Robert Saggini
Robert Saggini
Robert Saggini
Huyó como un loco, saltando de una zona de sombra a otra, seguido por el
jadeo de los cazadores, cada vez más furiosos y cercanos. De repente, un
objeto de metal golpeó su mejilla, causándole un dolor insoportable. Se
desvió desesperadamente, buscando una vía de escape, lo habían
acorralado en los límites de la feria, que ya no podía ofrecerle la salvación.

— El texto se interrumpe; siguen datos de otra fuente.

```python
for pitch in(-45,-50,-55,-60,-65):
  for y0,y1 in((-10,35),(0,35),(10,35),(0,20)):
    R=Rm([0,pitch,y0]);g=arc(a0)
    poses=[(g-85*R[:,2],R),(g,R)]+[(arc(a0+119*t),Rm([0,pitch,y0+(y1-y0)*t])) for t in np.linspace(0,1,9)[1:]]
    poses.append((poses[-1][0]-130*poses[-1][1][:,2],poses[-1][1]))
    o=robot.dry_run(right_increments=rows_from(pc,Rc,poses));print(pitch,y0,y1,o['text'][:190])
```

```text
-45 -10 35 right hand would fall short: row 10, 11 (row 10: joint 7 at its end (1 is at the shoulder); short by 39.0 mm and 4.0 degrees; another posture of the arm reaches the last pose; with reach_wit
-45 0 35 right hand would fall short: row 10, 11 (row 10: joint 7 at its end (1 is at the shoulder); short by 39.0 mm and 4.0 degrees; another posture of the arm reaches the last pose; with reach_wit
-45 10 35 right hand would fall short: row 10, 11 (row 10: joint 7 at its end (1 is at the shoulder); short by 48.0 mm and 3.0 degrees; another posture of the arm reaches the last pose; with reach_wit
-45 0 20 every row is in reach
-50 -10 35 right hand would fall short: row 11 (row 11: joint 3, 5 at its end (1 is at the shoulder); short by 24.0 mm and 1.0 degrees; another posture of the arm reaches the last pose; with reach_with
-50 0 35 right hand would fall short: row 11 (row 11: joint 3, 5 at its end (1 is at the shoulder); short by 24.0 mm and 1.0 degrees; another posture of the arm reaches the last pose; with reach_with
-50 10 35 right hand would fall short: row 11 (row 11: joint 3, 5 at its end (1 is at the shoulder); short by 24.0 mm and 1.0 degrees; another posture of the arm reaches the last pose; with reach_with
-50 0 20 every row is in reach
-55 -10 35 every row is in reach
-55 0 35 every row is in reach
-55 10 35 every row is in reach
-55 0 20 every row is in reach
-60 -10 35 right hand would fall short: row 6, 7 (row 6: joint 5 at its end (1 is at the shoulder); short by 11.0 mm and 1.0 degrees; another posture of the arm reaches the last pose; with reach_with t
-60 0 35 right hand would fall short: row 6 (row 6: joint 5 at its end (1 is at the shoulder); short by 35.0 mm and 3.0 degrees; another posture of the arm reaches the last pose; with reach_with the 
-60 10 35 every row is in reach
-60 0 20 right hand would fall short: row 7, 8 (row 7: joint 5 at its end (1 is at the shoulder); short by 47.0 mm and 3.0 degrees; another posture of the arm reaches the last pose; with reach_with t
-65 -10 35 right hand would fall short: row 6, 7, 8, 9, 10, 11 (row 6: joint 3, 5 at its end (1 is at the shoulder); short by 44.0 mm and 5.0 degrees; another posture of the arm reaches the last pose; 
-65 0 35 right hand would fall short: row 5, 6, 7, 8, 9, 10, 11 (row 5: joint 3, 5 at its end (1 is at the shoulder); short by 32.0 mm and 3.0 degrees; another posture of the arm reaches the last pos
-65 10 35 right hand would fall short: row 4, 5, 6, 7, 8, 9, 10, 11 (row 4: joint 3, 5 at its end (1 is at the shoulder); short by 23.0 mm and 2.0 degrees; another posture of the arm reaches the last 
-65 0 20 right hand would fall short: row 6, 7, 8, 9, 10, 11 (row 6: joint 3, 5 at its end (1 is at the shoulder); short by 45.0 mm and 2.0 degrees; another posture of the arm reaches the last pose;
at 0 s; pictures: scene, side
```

Un poco más adelante, a cien metros, comenzaban los jardines. La energía
de la desesperación le permitió cruzar esta distancia sin unirse. Y esta
maniobra confundió incluso a sus perseguidores. La alarma solo se dio en
el último momento, cuando ya había llegado al borde de un pequeño
bosque.
“Allá, allá, míralo, se quiere esconder en el bosque.
La persecución se reanudó. Si pudiera aguantar hasta las primeras luces
del alba, se salvaría, pero ¡cuánto tiempo más para pasar antes!
Los relojes aquí y allá daban las horas, pero en su angustia febril no podía
contar las campanadas. Bajó una loma, cayó en un pequeño valle, trepó a
un terraplén, cruzó algún río, pero cada vez que se volvía y miraba hacia
atrás, tres, cuatro de estos sinvergüenzas seguían allí implacables,
gesticulando frenéticamente mientras perseguían.
Agotadas sus últimas fuerzas, se encaramó al borde de un viejo bastión
empinado, vio que el cielo, más allá de la masa de techos, empalidecía.
Pero ya era demasiado tarde. Se sentía completamente agotado. La
sangre brotaba de su mejilla llena de cicatrices. Y Regora estaba a punto
de alcanzarlo. Adivinó su mueca blanca en la oscuridad. Se encontraron
cara a cara en la estrecha loma cubierta de hierba. Regora ni siquiera tuvo
que golpearlo. Para evitarlo, Saggini dio un paso atrás, no encontró nada
más que vacío y cayó rodando por la escarpada pendiente, todo piedras y
zarzas. Escuchamos un ruido suave y luego un gemido desgarrador.
No murió allí, pero recibió la lección que se merecía, dice Regora. Ahora es
mejor largarse. Nunca se sabe con la policía.
Salieron en pequeños grupos, comentando su cacería y retorciéndose de
risa. Pero había durado mucho tiempo esta vez. Ningún anciano les había
dado tantos problemas. Ellos también se sentían cansados. Quién puede
saber por qué se sentían muy cansados. El pequeño grupo se separó.
Regora se fue a un lado con el niño. Llegaron a una plaza iluminada.
"¿Qué tienes en la cabeza?", preguntó ella.
- Y tu ? Tú también."
Se acercaron uno al otro, examinándose el uno al otro.